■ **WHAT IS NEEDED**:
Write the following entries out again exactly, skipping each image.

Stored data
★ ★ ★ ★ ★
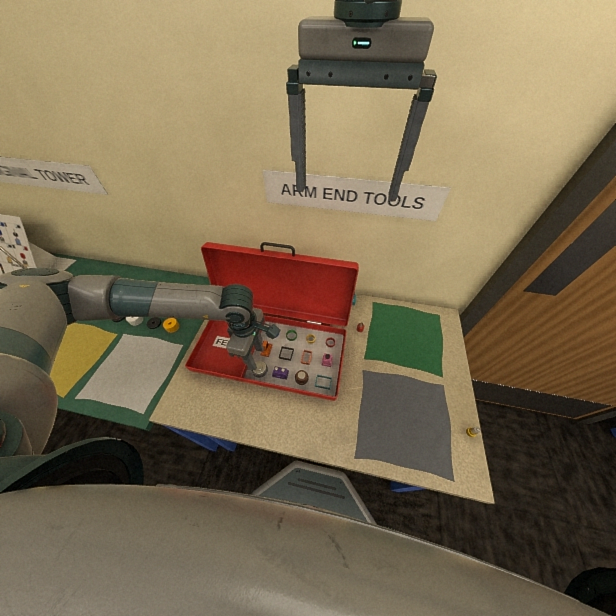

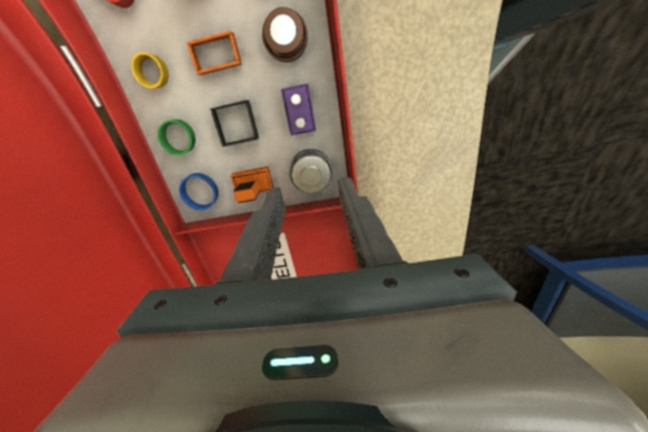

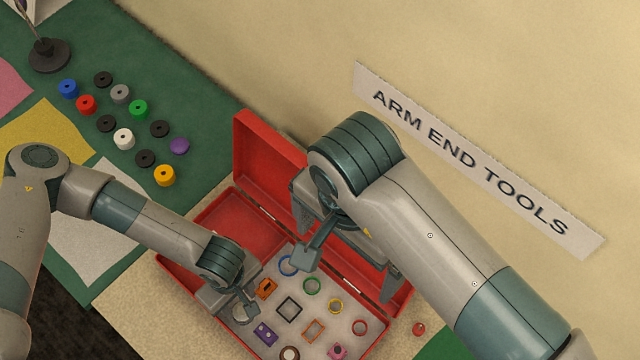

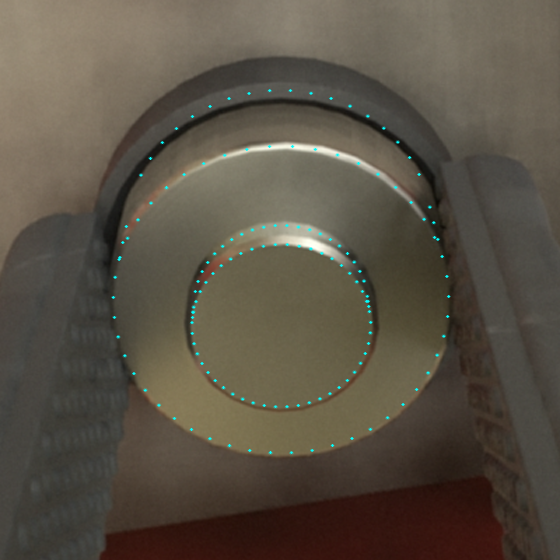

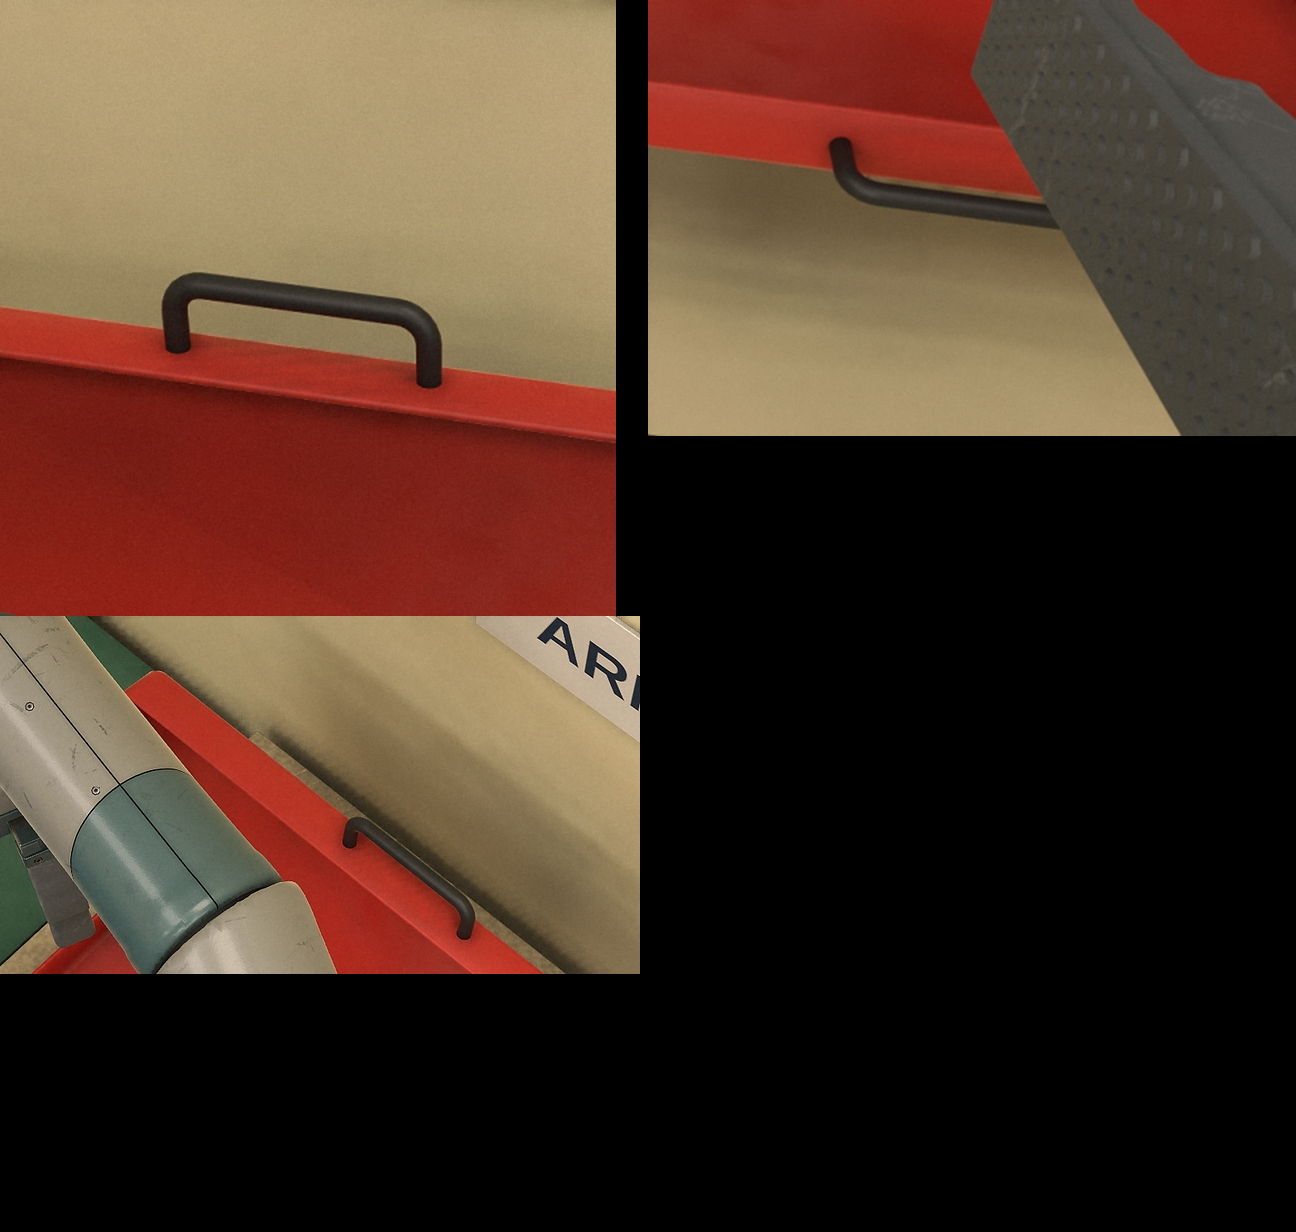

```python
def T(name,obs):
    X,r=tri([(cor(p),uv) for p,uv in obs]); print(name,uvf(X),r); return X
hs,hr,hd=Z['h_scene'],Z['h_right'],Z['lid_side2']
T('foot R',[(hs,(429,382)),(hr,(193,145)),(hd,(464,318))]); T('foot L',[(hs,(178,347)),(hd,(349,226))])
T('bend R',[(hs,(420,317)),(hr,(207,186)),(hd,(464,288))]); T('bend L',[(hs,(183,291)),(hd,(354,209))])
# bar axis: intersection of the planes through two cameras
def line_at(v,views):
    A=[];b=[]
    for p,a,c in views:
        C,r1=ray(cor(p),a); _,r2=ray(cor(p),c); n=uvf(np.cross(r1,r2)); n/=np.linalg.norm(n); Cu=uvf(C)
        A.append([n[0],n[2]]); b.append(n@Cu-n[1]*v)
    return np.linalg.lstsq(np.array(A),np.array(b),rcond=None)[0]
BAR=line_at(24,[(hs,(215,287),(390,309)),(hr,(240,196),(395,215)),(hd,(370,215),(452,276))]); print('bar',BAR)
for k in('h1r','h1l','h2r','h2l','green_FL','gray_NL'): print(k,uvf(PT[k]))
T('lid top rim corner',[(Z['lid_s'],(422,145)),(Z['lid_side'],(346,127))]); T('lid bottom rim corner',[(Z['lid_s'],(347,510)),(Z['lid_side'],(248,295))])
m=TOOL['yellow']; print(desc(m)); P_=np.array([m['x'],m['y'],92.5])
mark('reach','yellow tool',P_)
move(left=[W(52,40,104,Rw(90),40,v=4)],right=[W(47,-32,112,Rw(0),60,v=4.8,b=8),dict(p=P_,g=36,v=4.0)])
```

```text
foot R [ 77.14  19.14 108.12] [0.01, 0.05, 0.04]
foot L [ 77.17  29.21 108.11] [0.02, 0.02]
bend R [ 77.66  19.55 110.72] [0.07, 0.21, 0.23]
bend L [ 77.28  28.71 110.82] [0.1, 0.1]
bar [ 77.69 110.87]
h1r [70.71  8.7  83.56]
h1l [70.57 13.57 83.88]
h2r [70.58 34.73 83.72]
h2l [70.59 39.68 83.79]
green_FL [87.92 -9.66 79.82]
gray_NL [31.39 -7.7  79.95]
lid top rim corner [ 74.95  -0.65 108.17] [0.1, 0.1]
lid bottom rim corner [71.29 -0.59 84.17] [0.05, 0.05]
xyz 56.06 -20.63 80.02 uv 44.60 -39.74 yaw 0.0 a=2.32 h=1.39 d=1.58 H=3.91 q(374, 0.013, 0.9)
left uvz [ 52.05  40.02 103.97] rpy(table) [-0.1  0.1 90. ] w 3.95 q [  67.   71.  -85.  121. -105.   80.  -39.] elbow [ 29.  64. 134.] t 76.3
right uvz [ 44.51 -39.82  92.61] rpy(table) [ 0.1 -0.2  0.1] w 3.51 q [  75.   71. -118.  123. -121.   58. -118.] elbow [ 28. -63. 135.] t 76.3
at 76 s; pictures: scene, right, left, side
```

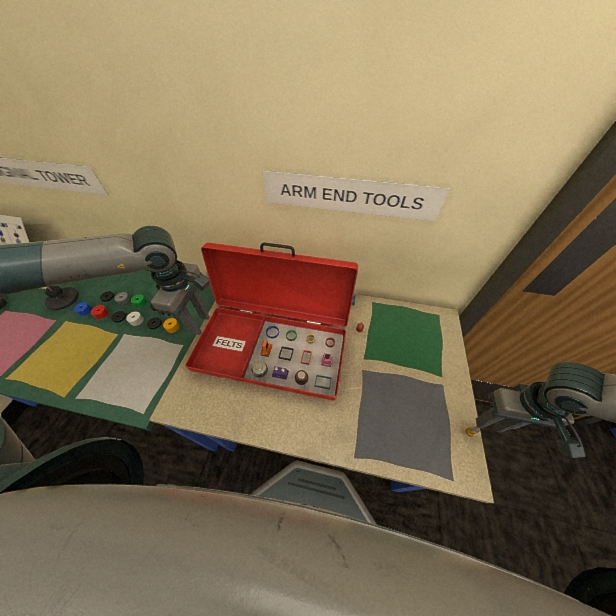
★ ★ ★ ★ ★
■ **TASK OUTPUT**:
```python
def T(name,obs):
    X,r=tri([(cor(p),uv) for p,uv in obs]); print(name,uvf(X),r); return X
hs,hr,hd=Z['h_scene'],Z['h_right'],Z['lid_side2']
T('foot R',[(hs,(429,382)),(hr,(193,145)),(hd,(464,318))]); T('foot L',[(hs,(178,347)),(hd,(349,226))])
T('bend R',[(hs,(420,317)),(hr,(207,186)),(hd,(464,288))]); T('bend L',[(hs,(183,291)),(hd,(354,209))])
# bar axis: intersection of the planes through two cameras
def line_at(v,views):
    A=[];b=[]
    for p,a,c in views:
        C,r1=ray(cor(p),a); _,r2=ray(cor(p),c); n=uvf(np.cross(r1,r2)); n/=np.linalg.norm(n); Cu=uvf(C)
        A.append([n[0],n[2]]); b.append(n@Cu-n[1]*v)
    return np.linalg.lstsq(np.array(A),np.array(b),rcond=None)[0]
BAR=line_at(24,[(hs,(215,287),(390,309)),(hr,(240,196),(395,215)),(hd,(370,215),(452,276))]); print('bar',BAR)
for k in('h1r','h1l','h2r','h2l','green_FL','gray_NL'): print(k,uvf(PT[k]))
T('lid top rim corner',[(Z['lid_s'],(422,145)),(Z['lid_side'],(346,127))]); T('lid bottom rim corner',[(Z['lid_s'],(347,510)),(Z['lid_side'],(248,295))])
m=TOOL['yellow']; print(desc(m)); P_=np.array([m['x'],m['y'],92.5])
mark('reach','yellow tool',P_)
move(left=[W(52,40,104,Rw(90),40,v=4)],right=[W(47,-32,112,Rw(0),60,v=4.8,b=8),dict(p=P_,g=36,v=4.0)])
```

```text
foot R [ 77.14  19.14 108.12] [0.01, 0.05, 0.04]
foot L [ 77.17  29.21 108.11] [0.02, 0.02]
bend R [ 77.66  19.55 110.72] [0.07, 0.21, 0.23]
bend L [ 77.28  28.71 110.82] [0.1, 0.1]
bar [ 77.69 110.87]
h1r [70.71  8.7  83.56]
h1l [70.57 13.57 83.88]
h2r [70.58 34.73 83.72]
h2l [70.59 39.68 83.79]
green_FL [87.92 -9.66 79.82]
gray_NL [31.39 -7.7  79.95]
lid top rim corner [ 74.95  -0.65 108.17] [0.1, 0.1]
lid bottom rim corner [71.29 -0.59 84.17] [0.05, 0.05]
xyz 56.06 -20.63 80.02 uv 44.60 -39.74 yaw 0.0 a=2.32 h=1.39 d=1.58 H=3.91 q(374, 0.013, 0.9)
left uvz [ 52.05  40.02 103.97] rpy(table) [-0.1  0.1 90. ] w 3.95 q [  67.   71.  -85.  121. -105.   80.  -39.] elbow [ 29.  64. 134.] t 76.3
right uvz [ 44.51 -39.82  92.61] rpy(table) [ 0.1 -0.2  0.1] w 3.51 q [  75.   71. -118.  123. -121.   58. -118.] elbow [ 28. -63. 135.] t 76.3
at 76 s; pictures: scene, right, left, side
```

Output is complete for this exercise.